She came from a humble family. Her father moved from place to
place to find work, and Catherine soon had to abandon school
to help care for her younger brothers and sisters; she was the
second of seven children.
On her long walks on the road between her village and the
small thermal town of Chaudes-Aigues, she would visit a small
sanctuary dedicated to Our Lady, where she loved to
contemplate the Pietà. Rapt in silent prayer before
this representation of Mary holding in her arms Jesus’
disfigured and lifeless body, her heart was opened into deep
furrows of compassion, from which sprang the ardent desire of
helping others in their need as her way of giving her life to
the Lord.
She came to know the Dominican Tertiary movement, and attended
its meetings with her sisters and mother.
Aged nineteen, she left home to join the Dominican lay
fraternity at Chaudes-Aigues, taking the name
Marguerite-Gérine; here for twelve years she accompanied,
visited and cared for the sick who came to the thermal baths.
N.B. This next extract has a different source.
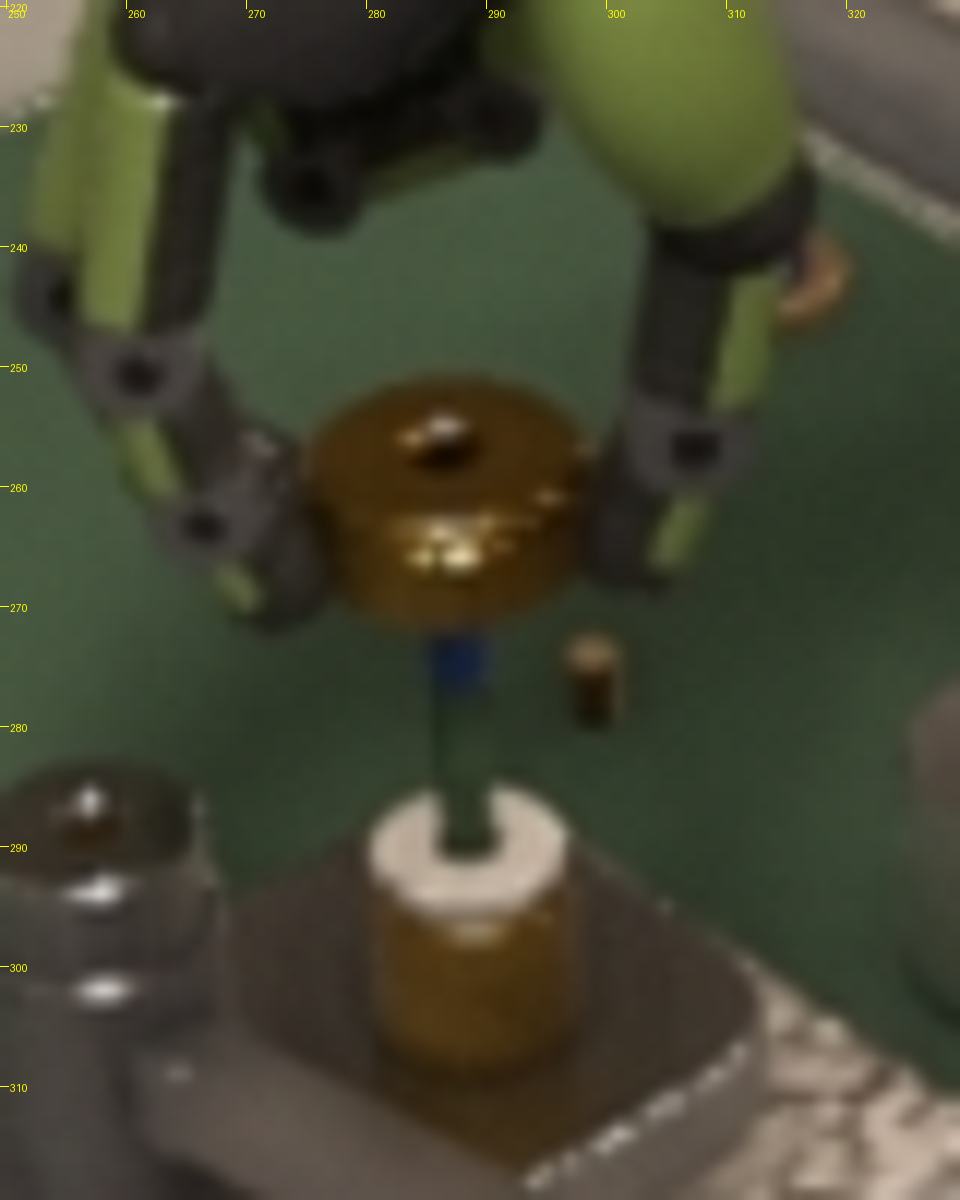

In 1842 she moved to Toulouse and founded a new regular
community of Dominican Tertiaries, women living together in
the light of St Dominic’s
spirituality and dedicated to the service of the sick and to
prayer. In spite of the difficulties which attend all births
and beginnings, the communities began to spread rapidly.
Confirmed and encouraged in her Dominican vocation by Fr.
Lacordaire, who re-established the Dominican Order in France,
Gérine made St. Dominic’s founding vision the primary
inspiration for her communities and their apostolic mission.

After settling in Albi in 1852, Gérine gradually gave
form
and organisation to the Congregation of the Dominican Sisters
of Saint Catherine of Siena, which was officially recognised
in 1865; as Superior General she became “guide and mother” for
all the sisters who came to join her family.
In the course of a few years, new communities of sisters were
founded in Italy and Latin America.
Gérine wished her Congregation to take St. Catherine of Siena,
a fourteenth century Dominican Tertiary, as “Companion and
Teacher”, so that from the profound depths of Catherine’s life
and writings all her daughters would be able to draw
nourishment and inspiration for being Dominican women at the
heart of the world.
On 3 September 1879, for historical and ecclesiastical
reasons, M. Gérine relinquished her task of leading the
Congregation, and gave her formal resignation to the
Archbishop of Albi.
For the next eight long years she lived the mystery of the
Cross in her own person, accepting it in an unconditional act
of faith. She ended her earthly life in almost total exile at
Carcassonne on 31 December 1887; but her very sufferings and
isolation became a “wide open space” in which the God of Mercy
would provide and sow his Life in abundance.